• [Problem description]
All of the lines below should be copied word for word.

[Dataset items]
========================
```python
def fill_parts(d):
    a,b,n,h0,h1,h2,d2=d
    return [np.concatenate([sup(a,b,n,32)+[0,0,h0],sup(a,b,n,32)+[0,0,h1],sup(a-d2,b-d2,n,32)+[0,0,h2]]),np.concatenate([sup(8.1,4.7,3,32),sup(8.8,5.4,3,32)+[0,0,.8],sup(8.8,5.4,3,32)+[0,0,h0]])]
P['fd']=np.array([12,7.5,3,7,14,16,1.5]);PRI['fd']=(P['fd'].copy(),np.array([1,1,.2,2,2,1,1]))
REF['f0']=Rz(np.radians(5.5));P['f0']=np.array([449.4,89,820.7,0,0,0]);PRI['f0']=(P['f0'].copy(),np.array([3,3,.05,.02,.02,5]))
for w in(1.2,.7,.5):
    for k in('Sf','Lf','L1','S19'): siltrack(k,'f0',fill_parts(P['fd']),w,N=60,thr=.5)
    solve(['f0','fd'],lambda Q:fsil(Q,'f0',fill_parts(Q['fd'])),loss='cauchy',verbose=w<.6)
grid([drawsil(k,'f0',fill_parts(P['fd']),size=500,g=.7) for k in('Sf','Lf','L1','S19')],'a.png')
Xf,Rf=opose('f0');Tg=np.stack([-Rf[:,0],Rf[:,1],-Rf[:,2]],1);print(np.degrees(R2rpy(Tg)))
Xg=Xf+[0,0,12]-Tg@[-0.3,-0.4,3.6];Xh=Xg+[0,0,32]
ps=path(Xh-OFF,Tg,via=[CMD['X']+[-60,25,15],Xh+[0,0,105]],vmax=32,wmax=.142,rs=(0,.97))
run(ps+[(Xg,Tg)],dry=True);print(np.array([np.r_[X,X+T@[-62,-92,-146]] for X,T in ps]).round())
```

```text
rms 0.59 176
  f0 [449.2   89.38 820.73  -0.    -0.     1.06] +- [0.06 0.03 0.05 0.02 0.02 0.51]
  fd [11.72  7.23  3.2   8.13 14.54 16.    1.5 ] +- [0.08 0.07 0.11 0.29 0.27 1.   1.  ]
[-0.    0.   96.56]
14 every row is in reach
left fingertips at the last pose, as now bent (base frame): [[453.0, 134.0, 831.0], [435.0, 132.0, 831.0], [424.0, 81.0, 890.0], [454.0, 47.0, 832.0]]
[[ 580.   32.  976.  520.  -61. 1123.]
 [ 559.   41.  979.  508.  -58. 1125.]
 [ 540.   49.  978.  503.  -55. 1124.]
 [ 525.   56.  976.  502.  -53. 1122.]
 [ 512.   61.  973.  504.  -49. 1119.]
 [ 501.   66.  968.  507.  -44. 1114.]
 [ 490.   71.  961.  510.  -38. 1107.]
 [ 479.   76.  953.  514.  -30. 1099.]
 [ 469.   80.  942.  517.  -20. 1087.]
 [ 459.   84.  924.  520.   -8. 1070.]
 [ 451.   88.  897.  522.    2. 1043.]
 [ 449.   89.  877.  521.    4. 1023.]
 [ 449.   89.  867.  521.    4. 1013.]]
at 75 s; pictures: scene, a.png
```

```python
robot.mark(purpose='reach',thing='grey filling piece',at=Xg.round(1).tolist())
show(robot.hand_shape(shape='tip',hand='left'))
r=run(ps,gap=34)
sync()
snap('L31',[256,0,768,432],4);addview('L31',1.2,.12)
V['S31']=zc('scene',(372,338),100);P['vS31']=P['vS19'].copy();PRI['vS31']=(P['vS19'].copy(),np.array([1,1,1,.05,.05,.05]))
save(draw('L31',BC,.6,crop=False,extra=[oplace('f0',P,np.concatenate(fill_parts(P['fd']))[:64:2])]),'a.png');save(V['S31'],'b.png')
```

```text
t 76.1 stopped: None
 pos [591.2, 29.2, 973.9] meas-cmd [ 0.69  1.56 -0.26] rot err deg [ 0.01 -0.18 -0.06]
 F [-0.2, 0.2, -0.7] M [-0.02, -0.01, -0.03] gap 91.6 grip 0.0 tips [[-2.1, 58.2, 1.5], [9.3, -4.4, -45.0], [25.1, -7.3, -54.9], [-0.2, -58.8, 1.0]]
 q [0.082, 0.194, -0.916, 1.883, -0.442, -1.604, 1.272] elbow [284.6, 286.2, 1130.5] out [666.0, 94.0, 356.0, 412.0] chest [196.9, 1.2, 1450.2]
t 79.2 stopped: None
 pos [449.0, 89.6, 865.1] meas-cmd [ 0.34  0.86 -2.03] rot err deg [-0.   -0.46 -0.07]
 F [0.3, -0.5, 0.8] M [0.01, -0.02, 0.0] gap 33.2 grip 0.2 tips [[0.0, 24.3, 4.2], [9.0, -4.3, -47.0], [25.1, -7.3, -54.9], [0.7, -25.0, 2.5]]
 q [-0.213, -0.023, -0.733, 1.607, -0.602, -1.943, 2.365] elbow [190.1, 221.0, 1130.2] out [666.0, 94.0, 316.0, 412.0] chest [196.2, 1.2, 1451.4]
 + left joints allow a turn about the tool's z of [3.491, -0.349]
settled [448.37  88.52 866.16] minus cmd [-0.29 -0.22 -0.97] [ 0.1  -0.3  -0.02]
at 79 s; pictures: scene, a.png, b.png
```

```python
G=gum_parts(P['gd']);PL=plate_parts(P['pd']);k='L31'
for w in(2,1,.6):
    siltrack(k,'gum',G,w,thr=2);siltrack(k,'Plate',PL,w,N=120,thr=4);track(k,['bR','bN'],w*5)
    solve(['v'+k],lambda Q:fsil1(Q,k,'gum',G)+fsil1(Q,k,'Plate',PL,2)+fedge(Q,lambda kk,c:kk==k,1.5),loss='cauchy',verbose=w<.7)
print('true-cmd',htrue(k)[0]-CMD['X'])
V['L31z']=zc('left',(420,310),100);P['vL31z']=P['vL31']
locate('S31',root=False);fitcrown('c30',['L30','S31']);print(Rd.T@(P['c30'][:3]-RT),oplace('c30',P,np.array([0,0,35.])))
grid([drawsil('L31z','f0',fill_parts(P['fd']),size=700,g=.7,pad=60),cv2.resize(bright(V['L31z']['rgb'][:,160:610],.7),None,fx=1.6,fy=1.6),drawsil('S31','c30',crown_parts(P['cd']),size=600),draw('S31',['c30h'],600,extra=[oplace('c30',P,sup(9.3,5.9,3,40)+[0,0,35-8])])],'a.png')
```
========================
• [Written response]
```python
def fill_parts(d):
    a,b,n,h0,h1,h2,d2=d
    return [np.concatenate([sup(a,b,n,32)+[0,0,h0],sup(a,b,n,32)+[0,0,h1],sup(a-d2,b-d2,n,32)+[0,0,h2]]),np.concatenate([sup(8.1,4.7,3,32),sup(8.8,5.4,3,32)+[0,0,.8],sup(8.8,5.4,3,32)+[0,0,h0]])]
P['fd']=np.array([12,7.5,3,7,14,16,1.5]);PRI['fd']=(P['fd'].copy(),np.array([1,1,.2,2,2,1,1]))
REF['f0']=Rz(np.radians(5.5));P['f0']=np.array([449.4,89,820.7,0,0,0]);PRI['f0']=(P['f0'].copy(),np.array([3,3,.05,.02,.02,5]))
for w in(1.2,.7,.5):
    for k in('Sf','Lf','L1','S19'): siltrack(k,'f0',fill_parts(P['fd']),w,N=60,thr=.5)
    solve(['f0','fd'],lambda Q:fsil(Q,'f0',fill_parts(Q['fd'])),loss='cauchy',verbose=w<.6)
grid([drawsil(k,'f0',fill_parts(P['fd']),size=500,g=.7) for k in('Sf','Lf','L1','S19')],'a.png')
Xf,Rf=opose('f0');Tg=np.stack([-Rf[:,0],Rf[:,1],-Rf[:,2]],1);print(np.degrees(R2rpy(Tg)))
Xg=Xf+[0,0,12]-Tg@[-0.3,-0.4,3.6];Xh=Xg+[0,0,32]
ps=path(Xh-OFF,Tg,via=[CMD['X']+[-60,25,15],Xh+[0,0,105]],vmax=32,wmax=.142,rs=(0,.97))
run(ps+[(Xg,Tg)],dry=True);print(np.array([np.r_[X,X+T@[-62,-92,-146]] for X,T in ps]).round())
```

```text
rms 0.59 176
  f0 [449.2   89.38 820.73  -0.    -0.     1.06] +- [0.06 0.03 0.05 0.02 0.02 0.51]
  fd [11.72  7.23  3.2   8.13 14.54 16.    1.5 ] +- [0.08 0.07 0.11 0.29 0.27 1.   1.  ]
[-0.    0.   96.56]
14 every row is in reach
left fingertips at the last pose, as now bent (base frame): [[453.0, 134.0, 831.0], [435.0, 132.0, 831.0], [424.0, 81.0, 890.0], [454.0, 47.0, 832.0]]
[[ 580.   32.  976.  520.  -61. 1123.]
 [ 559.   41.  979.  508.  -58. 1125.]
 [ 540.   49.  978.  503.  -55. 1124.]
 [ 525.   56.  976.  502.  -53. 1122.]
 [ 512.   61.  973.  504.  -49. 1119.]
 [ 501.   66.  968.  507.  -44. 1114.]
 [ 490.   71.  961.  510.  -38. 1107.]
 [ 479.   76.  953.  514.  -30. 1099.]
 [ 469.   80.  942.  517.  -20. 1087.]
 [ 459.   84.  924.  520.   -8. 1070.]
 [ 451.   88.  897.  522.    2. 1043.]
 [ 449.   89.  877.  521.    4. 1023.]
 [ 449.   89.  867.  521.    4. 1013.]]
at 75 s; pictures: scene, a.png
```

```python
robot.mark(purpose='reach',thing='grey filling piece',at=Xg.round(1).tolist())
show(robot.hand_shape(shape='tip',hand='left'))
r=run(ps,gap=34)
sync()
snap('L31',[256,0,768,432],4);addview('L31',1.2,.12)
V['S31']=zc('scene',(372,338),100);P['vS31']=P['vS19'].copy();PRI['vS31']=(P['vS19'].copy(),np.array([1,1,1,.05,.05,.05]))
save(draw('L31',BC,.6,crop=False,extra=[oplace('f0',P,np.concatenate(fill_parts(P['fd']))[:64:2])]),'a.png');save(V['S31'],'b.png')
```

```text
t 76.1 stopped: None
 pos [591.2, 29.2, 973.9] meas-cmd [ 0.69  1.56 -0.26] rot err deg [ 0.01 -0.18 -0.06]
 F [-0.2, 0.2, -0.7] M [-0.02, -0.01, -0.03] gap 91.6 grip 0.0 tips [[-2.1, 58.2, 1.5], [9.3, -4.4, -45.0], [25.1, -7.3, -54.9], [-0.2, -58.8, 1.0]]
 q [0.082, 0.194, -0.916, 1.883, -0.442, -1.604, 1.272] elbow [284.6, 286.2, 1130.5] out [666.0, 94.0, 356.0, 412.0] chest [196.9, 1.2, 1450.2]
t 79.2 stopped: None
 pos [449.0, 89.6, 865.1] meas-cmd [ 0.34  0.86 -2.03] rot err deg [-0.   -0.46 -0.07]
 F [0.3, -0.5, 0.8] M [0.01, -0.02, 0.0] gap 33.2 grip 0.2 tips [[0.0, 24.3, 4.2], [9.0, -4.3, -47.0], [25.1, -7.3, -54.9], [0.7, -25.0, 2.5]]
 q [-0.213, -0.023, -0.733, 1.607, -0.602, -1.943, 2.365] elbow [190.1, 221.0, 1130.2] out [666.0, 94.0, 316.0, 412.0] chest [196.2, 1.2, 1451.4]
 + left joints allow a turn about the tool's z of [3.491, -0.349]
settled [448.37  88.52 866.16] minus cmd [-0.29 -0.22 -0.97] [ 0.1  -0.3  -0.02]
at 79 s; pictures: scene, a.png, b.png
```

```python
G=gum_parts(P['gd']);PL=plate_parts(P['pd']);k='L31'
for w in(2,1,.6):
    siltrack(k,'gum',G,w,thr=2);siltrack(k,'Plate',PL,w,N=120,thr=4);track(k,['bR','bN'],w*5)
    solve(['v'+k],lambda Q:fsil1(Q,k,'gum',G)+fsil1(Q,k,'Plate',PL,2)+fedge(Q,lambda kk,c:kk==k,1.5),loss='cauchy',verbose=w<.7)
print('true-cmd',htrue(k)[0]-CMD['X'])
V['L31z']=zc('left',(420,310),100);P['vL31z']=P['vL31']
locate('S31',root=False);fitcrown('c30',['L30','S31']);print(Rd.T@(P['c30'][:3]-RT),oplace('c30',P,np.array([0,0,35.])))
grid([drawsil('L31z','f0',fill_parts(P['fd']),size=700,g=.7,pad=60),cv2.resize(bright(V['L31z']['rgb'][:,160:610],.7),None,fx=1.6,fy=1.6),drawsil('S31','c30',crown_parts(P['cd']),size=600),draw('S31',['c30h'],600,extra=[oplace('c30',P,sup(9.3,5.9,3,40)+[0,0,35-8])])],'a.png')
```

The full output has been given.